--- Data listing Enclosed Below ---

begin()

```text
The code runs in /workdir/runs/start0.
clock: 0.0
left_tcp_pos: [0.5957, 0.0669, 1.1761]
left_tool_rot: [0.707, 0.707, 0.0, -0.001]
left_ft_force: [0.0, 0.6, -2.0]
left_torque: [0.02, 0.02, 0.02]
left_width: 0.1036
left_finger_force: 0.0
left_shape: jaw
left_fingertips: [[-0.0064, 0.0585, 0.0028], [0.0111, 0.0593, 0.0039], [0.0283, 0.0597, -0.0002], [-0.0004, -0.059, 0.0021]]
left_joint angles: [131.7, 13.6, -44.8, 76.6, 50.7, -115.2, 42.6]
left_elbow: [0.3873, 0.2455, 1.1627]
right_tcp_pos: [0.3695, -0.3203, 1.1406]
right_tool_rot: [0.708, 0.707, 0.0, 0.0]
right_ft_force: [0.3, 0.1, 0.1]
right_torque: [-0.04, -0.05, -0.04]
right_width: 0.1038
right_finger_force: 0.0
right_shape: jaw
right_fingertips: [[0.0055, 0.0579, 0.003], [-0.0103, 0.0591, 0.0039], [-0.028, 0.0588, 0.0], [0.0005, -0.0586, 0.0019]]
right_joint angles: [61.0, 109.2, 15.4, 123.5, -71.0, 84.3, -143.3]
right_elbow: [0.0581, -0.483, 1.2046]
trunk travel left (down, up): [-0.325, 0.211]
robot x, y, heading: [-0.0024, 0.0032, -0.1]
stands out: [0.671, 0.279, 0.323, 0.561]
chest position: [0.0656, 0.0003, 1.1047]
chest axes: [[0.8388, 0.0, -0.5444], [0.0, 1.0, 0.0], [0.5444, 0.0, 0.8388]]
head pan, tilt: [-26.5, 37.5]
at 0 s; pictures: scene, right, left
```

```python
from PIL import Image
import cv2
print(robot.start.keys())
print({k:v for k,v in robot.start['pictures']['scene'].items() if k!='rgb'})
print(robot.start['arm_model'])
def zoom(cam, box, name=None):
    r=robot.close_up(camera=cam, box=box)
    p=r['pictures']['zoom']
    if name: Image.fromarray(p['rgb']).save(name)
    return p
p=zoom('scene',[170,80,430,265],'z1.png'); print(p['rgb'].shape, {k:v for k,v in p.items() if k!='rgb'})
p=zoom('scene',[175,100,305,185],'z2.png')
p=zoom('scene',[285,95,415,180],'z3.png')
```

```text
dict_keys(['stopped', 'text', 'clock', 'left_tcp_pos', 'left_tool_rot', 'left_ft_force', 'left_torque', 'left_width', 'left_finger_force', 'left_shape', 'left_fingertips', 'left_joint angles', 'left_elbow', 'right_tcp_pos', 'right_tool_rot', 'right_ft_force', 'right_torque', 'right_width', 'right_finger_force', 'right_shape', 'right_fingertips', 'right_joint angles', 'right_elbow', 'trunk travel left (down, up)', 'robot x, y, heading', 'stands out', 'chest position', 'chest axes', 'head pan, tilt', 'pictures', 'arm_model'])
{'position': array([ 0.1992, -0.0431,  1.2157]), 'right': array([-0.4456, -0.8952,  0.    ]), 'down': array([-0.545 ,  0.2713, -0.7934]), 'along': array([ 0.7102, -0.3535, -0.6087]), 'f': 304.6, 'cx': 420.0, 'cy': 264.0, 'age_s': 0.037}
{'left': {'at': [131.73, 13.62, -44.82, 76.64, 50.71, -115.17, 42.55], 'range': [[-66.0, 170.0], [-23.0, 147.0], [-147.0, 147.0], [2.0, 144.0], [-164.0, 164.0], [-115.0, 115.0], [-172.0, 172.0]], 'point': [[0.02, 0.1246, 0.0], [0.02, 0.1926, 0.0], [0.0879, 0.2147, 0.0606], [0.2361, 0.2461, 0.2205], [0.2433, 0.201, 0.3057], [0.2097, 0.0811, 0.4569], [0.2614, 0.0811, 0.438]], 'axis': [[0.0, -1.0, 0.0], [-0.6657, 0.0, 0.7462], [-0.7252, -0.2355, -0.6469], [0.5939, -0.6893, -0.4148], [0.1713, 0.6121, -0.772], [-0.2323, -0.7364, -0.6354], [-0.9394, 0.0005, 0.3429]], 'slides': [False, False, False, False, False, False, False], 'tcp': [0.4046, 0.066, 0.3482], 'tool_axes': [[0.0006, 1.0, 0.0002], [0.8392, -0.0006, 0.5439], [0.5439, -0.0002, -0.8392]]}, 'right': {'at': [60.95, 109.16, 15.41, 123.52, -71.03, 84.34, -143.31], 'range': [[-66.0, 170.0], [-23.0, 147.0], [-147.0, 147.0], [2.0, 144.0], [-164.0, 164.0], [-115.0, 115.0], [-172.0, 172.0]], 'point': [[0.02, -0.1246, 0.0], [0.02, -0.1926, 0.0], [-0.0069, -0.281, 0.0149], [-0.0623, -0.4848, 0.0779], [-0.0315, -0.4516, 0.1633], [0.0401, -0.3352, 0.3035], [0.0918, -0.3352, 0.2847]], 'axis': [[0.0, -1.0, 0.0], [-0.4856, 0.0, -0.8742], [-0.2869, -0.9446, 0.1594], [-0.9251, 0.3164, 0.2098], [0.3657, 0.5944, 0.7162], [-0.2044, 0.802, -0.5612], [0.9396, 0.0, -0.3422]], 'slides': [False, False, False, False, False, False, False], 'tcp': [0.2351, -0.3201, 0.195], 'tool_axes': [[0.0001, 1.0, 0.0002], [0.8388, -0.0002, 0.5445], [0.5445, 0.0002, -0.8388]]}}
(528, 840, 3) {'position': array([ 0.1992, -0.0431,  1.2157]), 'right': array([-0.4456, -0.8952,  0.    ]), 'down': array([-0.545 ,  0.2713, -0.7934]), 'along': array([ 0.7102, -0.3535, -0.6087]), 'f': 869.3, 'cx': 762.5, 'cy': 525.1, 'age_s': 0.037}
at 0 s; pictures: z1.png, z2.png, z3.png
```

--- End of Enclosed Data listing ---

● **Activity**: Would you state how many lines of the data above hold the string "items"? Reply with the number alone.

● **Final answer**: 2